Desde segunda-feira, porém, o número de detidos tanto pela GNR como pela Polícia Judiciária tem vindo a multiplicar-se. E esta quinta-feira, elementos da PJ conseguiram travar o suspeito de ter sido o autor do fogo de Albergaria-a-Velha que destruiu casas e vários hectares de floresta.
O homem, de 67 anos, estava referenciado desde julho por outros três incêndios que ateou na mesma zona com recurso a fósforos.
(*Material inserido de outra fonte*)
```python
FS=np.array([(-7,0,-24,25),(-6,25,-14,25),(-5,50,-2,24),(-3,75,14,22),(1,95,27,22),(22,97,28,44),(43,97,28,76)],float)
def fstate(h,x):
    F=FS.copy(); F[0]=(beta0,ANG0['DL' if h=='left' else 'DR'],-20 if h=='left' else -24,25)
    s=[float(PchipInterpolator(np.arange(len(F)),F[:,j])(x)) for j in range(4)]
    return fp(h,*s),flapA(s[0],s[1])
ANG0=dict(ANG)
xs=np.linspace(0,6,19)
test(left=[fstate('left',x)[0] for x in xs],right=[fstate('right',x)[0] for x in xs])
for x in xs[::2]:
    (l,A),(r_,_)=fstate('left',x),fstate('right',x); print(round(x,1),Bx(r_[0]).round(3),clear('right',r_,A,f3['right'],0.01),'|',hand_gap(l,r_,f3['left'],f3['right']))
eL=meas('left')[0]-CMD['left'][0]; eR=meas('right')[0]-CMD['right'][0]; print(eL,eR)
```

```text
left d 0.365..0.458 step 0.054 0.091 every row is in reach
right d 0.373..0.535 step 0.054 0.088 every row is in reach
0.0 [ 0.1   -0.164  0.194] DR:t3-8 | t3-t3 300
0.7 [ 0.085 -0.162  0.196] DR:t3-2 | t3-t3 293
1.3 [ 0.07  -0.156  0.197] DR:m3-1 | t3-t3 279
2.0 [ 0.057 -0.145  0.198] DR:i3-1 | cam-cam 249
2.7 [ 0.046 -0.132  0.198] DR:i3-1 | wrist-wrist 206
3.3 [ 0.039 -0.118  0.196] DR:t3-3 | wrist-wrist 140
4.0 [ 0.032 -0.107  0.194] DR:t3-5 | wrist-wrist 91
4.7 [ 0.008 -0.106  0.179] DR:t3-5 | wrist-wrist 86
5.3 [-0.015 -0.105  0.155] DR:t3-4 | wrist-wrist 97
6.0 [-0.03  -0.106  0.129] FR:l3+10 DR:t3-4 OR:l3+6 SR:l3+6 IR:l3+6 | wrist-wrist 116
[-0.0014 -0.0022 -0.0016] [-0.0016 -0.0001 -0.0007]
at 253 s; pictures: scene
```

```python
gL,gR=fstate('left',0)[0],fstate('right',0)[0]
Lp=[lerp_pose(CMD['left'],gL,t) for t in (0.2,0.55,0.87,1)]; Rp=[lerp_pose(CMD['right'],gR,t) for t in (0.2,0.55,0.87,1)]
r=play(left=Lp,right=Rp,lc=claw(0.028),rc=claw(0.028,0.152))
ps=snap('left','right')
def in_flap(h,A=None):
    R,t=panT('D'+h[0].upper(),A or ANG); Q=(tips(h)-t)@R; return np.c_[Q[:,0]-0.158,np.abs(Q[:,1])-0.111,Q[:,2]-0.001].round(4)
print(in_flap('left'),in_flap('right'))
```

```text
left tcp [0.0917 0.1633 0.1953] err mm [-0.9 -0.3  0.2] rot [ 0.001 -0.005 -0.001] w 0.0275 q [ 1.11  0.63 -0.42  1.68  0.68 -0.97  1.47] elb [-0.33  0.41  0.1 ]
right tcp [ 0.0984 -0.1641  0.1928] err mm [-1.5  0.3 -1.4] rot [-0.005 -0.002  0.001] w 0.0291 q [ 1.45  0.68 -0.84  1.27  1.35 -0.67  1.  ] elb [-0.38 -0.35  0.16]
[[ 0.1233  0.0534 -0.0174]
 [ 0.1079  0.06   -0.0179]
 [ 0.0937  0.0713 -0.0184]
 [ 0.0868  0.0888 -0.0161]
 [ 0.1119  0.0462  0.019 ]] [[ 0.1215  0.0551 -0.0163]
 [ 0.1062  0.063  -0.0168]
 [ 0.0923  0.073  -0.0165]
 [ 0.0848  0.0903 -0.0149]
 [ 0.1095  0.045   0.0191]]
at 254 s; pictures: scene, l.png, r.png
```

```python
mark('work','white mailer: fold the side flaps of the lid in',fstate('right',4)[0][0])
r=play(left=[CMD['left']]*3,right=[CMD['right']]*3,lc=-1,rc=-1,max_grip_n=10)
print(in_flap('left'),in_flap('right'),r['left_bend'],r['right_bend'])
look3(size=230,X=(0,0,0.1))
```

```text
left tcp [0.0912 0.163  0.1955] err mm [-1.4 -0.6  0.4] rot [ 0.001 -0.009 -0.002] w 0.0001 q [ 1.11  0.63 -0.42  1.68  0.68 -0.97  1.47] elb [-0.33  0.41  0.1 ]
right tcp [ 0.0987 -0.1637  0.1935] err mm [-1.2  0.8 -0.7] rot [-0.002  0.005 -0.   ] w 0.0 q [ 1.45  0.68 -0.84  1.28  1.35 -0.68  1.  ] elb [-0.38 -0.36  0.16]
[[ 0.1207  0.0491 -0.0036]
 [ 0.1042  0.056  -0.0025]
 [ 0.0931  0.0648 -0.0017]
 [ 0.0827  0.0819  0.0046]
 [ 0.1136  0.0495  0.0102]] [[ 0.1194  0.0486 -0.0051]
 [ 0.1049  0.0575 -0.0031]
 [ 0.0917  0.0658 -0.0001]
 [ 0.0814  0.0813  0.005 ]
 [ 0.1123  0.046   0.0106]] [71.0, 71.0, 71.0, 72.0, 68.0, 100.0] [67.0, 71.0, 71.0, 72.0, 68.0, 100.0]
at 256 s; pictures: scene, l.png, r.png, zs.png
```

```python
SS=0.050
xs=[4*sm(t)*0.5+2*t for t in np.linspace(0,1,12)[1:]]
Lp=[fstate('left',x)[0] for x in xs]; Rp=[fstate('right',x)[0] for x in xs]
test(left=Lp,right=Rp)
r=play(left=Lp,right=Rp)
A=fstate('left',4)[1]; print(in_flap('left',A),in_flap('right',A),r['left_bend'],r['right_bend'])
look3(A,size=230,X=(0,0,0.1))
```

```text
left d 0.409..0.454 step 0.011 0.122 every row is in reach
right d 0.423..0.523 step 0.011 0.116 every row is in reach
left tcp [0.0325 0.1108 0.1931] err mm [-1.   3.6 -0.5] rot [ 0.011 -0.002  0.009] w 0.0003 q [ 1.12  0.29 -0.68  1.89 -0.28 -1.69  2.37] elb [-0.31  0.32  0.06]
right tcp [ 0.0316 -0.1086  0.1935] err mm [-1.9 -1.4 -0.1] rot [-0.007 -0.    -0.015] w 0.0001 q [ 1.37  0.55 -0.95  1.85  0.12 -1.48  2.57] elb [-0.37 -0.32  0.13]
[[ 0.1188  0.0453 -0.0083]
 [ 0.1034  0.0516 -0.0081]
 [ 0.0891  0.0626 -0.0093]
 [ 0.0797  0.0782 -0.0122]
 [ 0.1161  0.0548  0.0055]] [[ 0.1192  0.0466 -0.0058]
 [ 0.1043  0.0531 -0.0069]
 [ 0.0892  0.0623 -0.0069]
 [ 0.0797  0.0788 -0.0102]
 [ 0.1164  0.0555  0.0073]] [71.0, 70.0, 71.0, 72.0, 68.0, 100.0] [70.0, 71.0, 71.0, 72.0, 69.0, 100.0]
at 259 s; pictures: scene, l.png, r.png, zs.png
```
Segundo apurou a CNN Portugal, o suspeito confessou os crimes e sofrer de uma compulsão relacionada com o fascínio do fogo.
Para o presidente do Centro de Estudos de Intervenção em Proteção Civil "é incompreensível" a decisão do Governo em criar uma equipa especializada - que junta magistrados, elementos da GNR, da Polícia Judiciária e peritos - para investigar as suspeitas de fogo posto. “É incompreensível como é que na análise da situação em presença se pode identificar a necessidade de uma terceira força para proceder à investigação desta tipologia de crime”, afirma Duarte Caldeira, sublinhando que “a PJ já é detentora de um conhecimento extraordinário deste domínio, e tem provas dadas ao longo dos últimos anos”.
Contudo, a novidade de incluir magistrados nesta nova equipa especial é vista como positiva por Paulo Lona, do SMMP, que identifica a necessidade de experiência dos procuradores nesta área que, aponta, “não tem sido muita porque este tipo de crimes estão associados a uma sazonalidade específica”. “Teoricamente faz sentido, porque permite a quem lá está uma formação específica nesta área”, argumenta.
Já entre criminalistas há a noção de uma “falta de sensibilidade por parte da magistratura na forma como aborda este tipo de questões”, aponta André Inácio, ex-inspetor da Polícia Judiciária e perito em Proteção Civil. “A magistratura tem vindo a falhar neste tipo de situações”, aponta, sublinhando que “muitas vezes são colocados indivíduos que podem vir a repetir o crime em liberdade enquanto aguardam por julgamento”. “Nestas circunstâncias, a magistratura tem ignorado a psicologia forense e os especialistas nestas matérias.”
Por outro lado, continua André Inácio, em grande parte dos incêndios que têm origem em fogo posto, "existem interesses económicos que é necessário investigar". "São aqueles que nomeadamente estão relacionados com a compra e venda de terrenos, mas também de madeireiros e de quem negoceia material de substituição na área de segurança." Aliados a isto, destaca o criminólogo, o fogo posto surge "por vezes relacionado também com vinganças pessoais". "Nestes casos, normalmente, há sempre um segundo elemento que é pago pelo primeiro para incendiar uma zona."
Para André Inácio é preciso “efetivar mais medidas de segurança para este tipo de indivíduos”, especialmente quando o país se encontra em situação de risco de incêndios. “Quando chega esta altura dos incêndios é preciso que as pessoas que estejam identificadas por este tipo de crimes estejam efetivamente detidas”, defende. Também o criminólogo João Rucha Pereira é da mesma opinião, destacando que “há muitos casos em que incendiários são tidos como suspeitos, mas ficam em liberdade”.